Father John Misty has reappeared, and if you thought he was acerbic before, buckle up. The honeymoon is over, and the singer takes aim at the world outside his boudoir. The last Misty album was, of course, the wedding album, and although it had some biting moments, it was essentially an ode to living happily ever after. That was two years ago, and perhaps the world hasn’t actually changed all that much, but the American landscape has been recast, to put it kindly, in a less flattering light. Josh Tillman casts his pen towards the way we live today, and the culture we’ve come to inhabit, and he finds very little to like. In the first minutes of the new album, he correctly identifies the root of all our problems in the biology of birth itself. Birth happens at great, possibly deadly, expense to the mother, and that’s just the beginning. The effort and compromise and sacrifice and danger of keeping alive a human infant – an unviable, helpless creature – are the basis of every structure of civilization, for good or for evil.
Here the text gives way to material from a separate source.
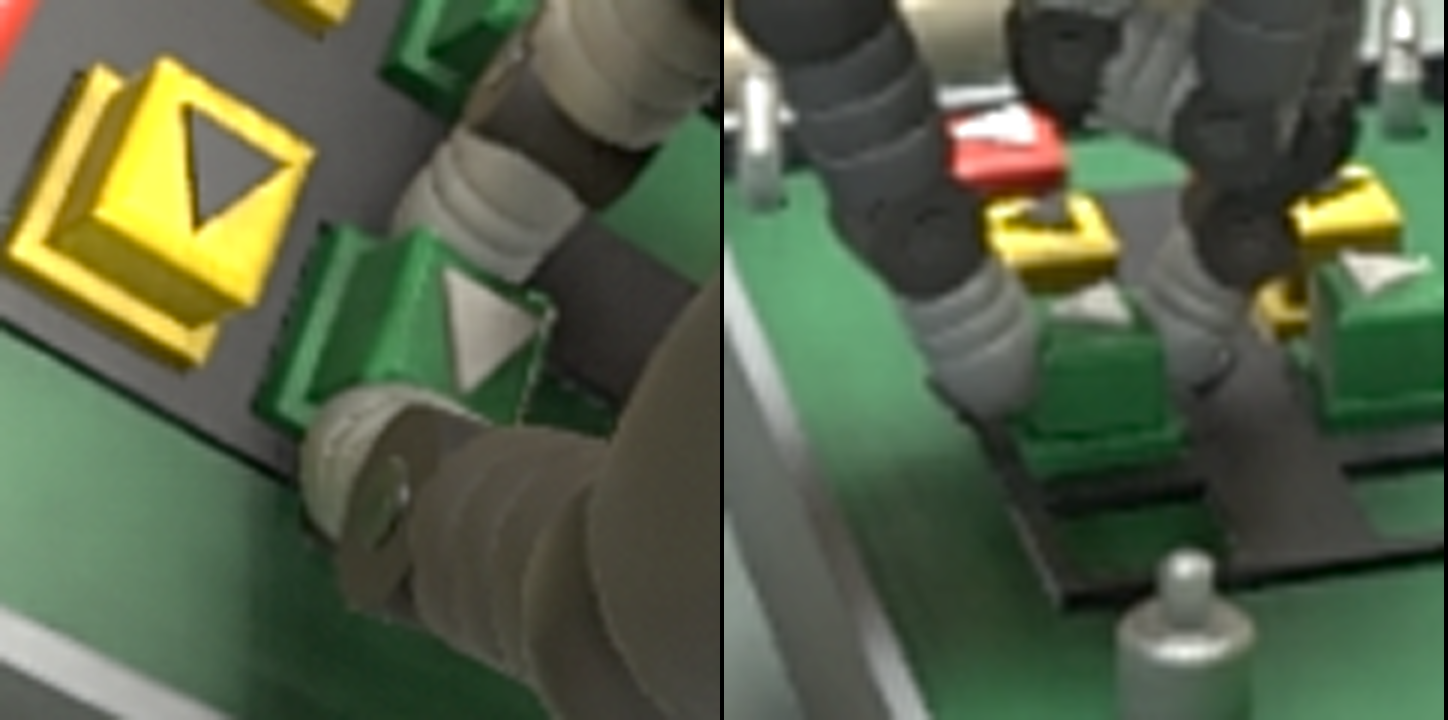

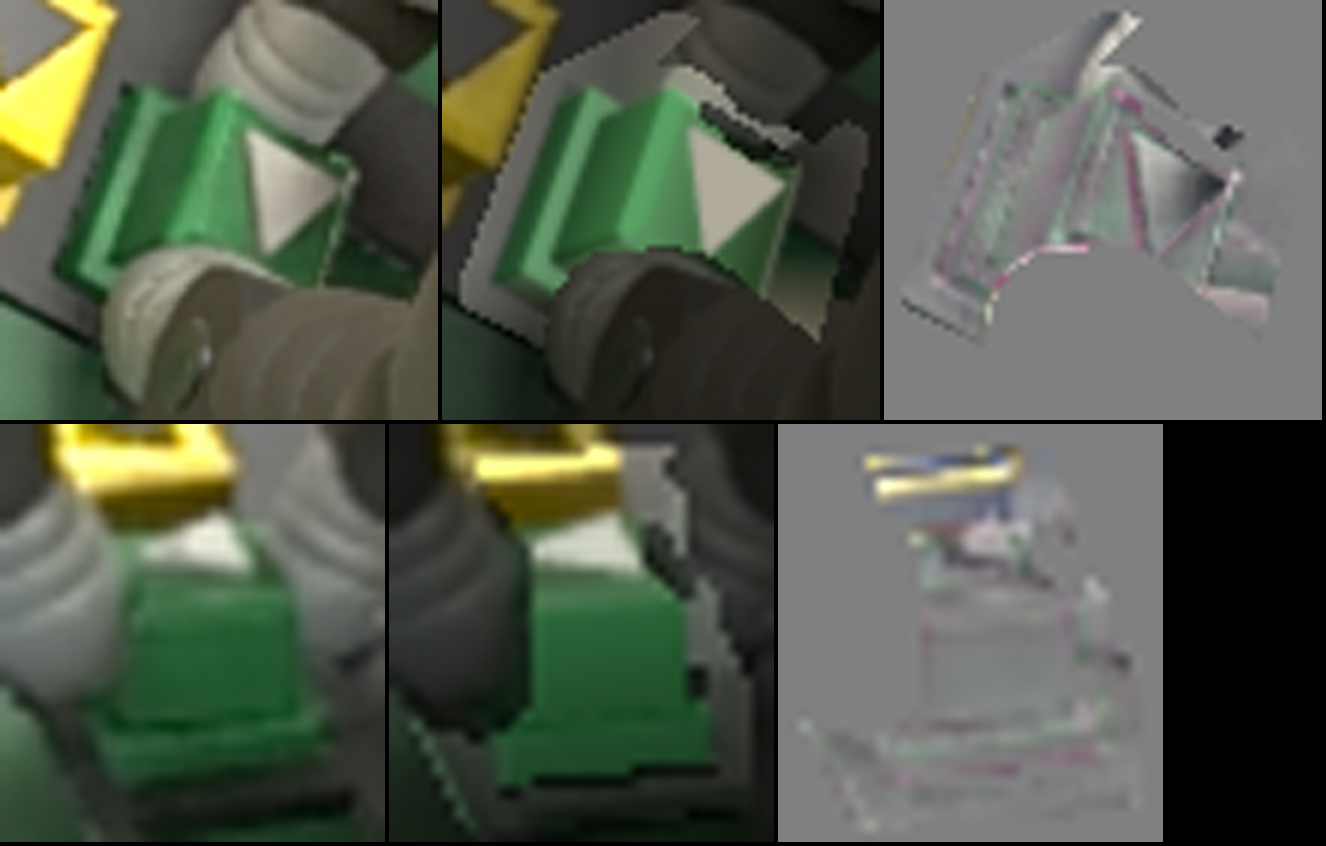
The society that we’ve built, out of biological necessity, essentially to ease the burden of staying alive, is grotesque and absurd, barely redeemed by what we view as the highlights of human achievement. We’ve evolved and learned enough to mitigate most of the problems that plagued our ancestors; we can reasonably expect that our children will live to adulthood now, and we very rarely die of leprosy anymore. Yet the we refuse to let go of prejudices and superstitions formed centuries ago, we cling to traditions and social mores that no longer serve any purpose, we resist the march of progress every step of the way, all much to our own detriment. What do we even have to redeem us, as a species, except possibly our unique capacity to create shared experiences through art? Art gives us a collective experience of empathy and learning, of sharing our beliefs and feelings, the freedom to enjoy a crude music video prominently featuring Donald Trump and Pepe the Frog. In the end, we can admit, with a bitter spit, that each other’s all we’ve got.